Keene reviews Kingston (part 2)
MY COMMENTS ON KEENE'S REVIEW
Ray Keene utterly eviscerates Taylor Kingston's
review of Aron Nimzowitsch: A Reappraisal.
My heavens, yes.
Keene notes that several criticisms by NM Taylor
Kingston, the man who lies about having "standards,"
are strawmen of his own devising. NM Kingston
criticizes Keene for failing to note earlier games
when such was not the author's purpose and when such
was clearly unnecessary. Then, embarrassingly,
Kingston himself does not know the stem games. For
example, Nimzo-Jokstad and Staunton-Bristol. Kingston
over looks Paulsen-Tarrasch, though it stares up at
him right on the page.
GM Keene points up the truly horrible and arid
pomposity of NM Kingston's prose by skewering the many
easy, false claims made by rgcp's most ungraciously
or, perhaps, disgraciously self-promoted pawn.

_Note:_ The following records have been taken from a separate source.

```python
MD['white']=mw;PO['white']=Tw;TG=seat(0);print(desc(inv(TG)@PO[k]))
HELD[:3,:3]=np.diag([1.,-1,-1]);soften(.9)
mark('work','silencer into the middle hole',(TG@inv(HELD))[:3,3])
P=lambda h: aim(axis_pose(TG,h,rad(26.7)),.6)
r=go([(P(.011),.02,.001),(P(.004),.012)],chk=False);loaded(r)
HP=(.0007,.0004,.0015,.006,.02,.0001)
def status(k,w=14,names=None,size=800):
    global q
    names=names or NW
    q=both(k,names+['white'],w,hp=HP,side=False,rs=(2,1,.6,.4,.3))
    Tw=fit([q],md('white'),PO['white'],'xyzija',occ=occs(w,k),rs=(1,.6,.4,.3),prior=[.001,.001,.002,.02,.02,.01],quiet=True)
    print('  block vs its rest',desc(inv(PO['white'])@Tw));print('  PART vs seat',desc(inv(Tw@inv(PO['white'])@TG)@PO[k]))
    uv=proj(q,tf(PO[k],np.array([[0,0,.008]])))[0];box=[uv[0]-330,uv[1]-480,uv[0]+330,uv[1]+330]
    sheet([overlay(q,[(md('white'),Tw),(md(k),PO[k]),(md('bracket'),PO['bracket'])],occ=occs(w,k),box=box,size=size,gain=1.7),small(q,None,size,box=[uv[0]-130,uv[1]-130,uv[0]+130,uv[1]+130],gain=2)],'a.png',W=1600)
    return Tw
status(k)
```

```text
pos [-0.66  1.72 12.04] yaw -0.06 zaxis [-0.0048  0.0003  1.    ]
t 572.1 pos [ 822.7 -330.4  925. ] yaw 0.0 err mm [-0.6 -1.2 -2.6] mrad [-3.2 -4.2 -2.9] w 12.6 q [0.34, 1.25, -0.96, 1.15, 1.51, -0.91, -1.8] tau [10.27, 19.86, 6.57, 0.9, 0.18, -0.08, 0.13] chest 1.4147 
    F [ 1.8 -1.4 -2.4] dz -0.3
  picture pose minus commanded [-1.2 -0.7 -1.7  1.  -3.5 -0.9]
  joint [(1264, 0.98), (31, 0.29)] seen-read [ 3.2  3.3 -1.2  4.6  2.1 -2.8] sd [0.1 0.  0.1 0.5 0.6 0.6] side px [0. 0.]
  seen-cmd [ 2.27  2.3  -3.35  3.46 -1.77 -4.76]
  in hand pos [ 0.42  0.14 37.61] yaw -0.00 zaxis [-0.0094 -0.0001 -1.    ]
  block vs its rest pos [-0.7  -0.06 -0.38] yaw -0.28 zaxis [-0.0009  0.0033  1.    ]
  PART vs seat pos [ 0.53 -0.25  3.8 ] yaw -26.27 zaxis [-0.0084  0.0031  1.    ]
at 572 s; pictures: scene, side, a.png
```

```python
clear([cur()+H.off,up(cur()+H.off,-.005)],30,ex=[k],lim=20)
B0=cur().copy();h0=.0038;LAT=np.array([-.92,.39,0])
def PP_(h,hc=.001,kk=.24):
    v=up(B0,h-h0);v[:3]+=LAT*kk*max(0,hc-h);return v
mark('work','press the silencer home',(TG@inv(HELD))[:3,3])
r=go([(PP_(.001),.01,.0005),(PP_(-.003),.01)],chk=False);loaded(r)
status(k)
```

One of Keene's interesting points -- also made
by Alekhine in a somewhat different form in a letter
before NY 1927 -- is what would have happened if
Nimzowitsch had won or finished second in that
tournament. It is by no means certain that the Capa
match would have occurred. NY 1927 was a rare duck:
it walked and quacked like a candidates' tournament,
but it was not. Indeed, its walking and quacking were
so duck-like that even Alekhine was worried about his
status were he to perform poorly.
Any criticisms of Ray Keene's exposition? I
have one.He is a professional writer, and one of the
hallmarks of such a writer is not only writing prose
easy on the eye but also knowing what to leave out.
Edward Winter and some of the other ratpackers are
notable for treating all details equally. Not Keene.
Still even he nods now and then.
Look, Ray: when NM Kingston attacked you for
writing a book in a couple of days, I believe that
nearly every reader on this forum understood you
were meeting a deadline following a high-profile chess
match. Which indeed you were.
Ray: I don't believe you need to defend your many
books on top-level matches against the Winterian
ratpackers. Nearly every fairminded reader of this
forum understands that it is not an "admission" to
write a book in two days when you are under
market deadline. It is an ACHIEVEMENT, especially
when the volume shows spark and intelligence. (Of
course, you benefited from the post-mortems with Short
and Kasparov.)
The Winterians do not understand the world of
professional writing. They are windy amateurs whose
labors of love -- for we can give them that much
credit -- would benefit from selectivity (knowing what
to leave out) and a great deal more reading on their part.
Your citations leave NM Kingston gasping and, to
be sure, grasping for the next subject on which to
level another smear. Your comments on the stem games were
devastating, though we must not forget that searching for them
was never your purpose in the selections noted by Kingston.
Such, I know, was not your object. Yet the
unpleasant truth is that you have embarrassed NM
Kingston. You have incommoded his intellectual amour
propre. Based on his past behavior, you may encounter
two or three new anonymice attacking you and defending
him. These anonymice may be Niemand (who is NM
Kingston himself) or earlier incarnations such as Paulie Graf
and Xylothist, when he praised his own work!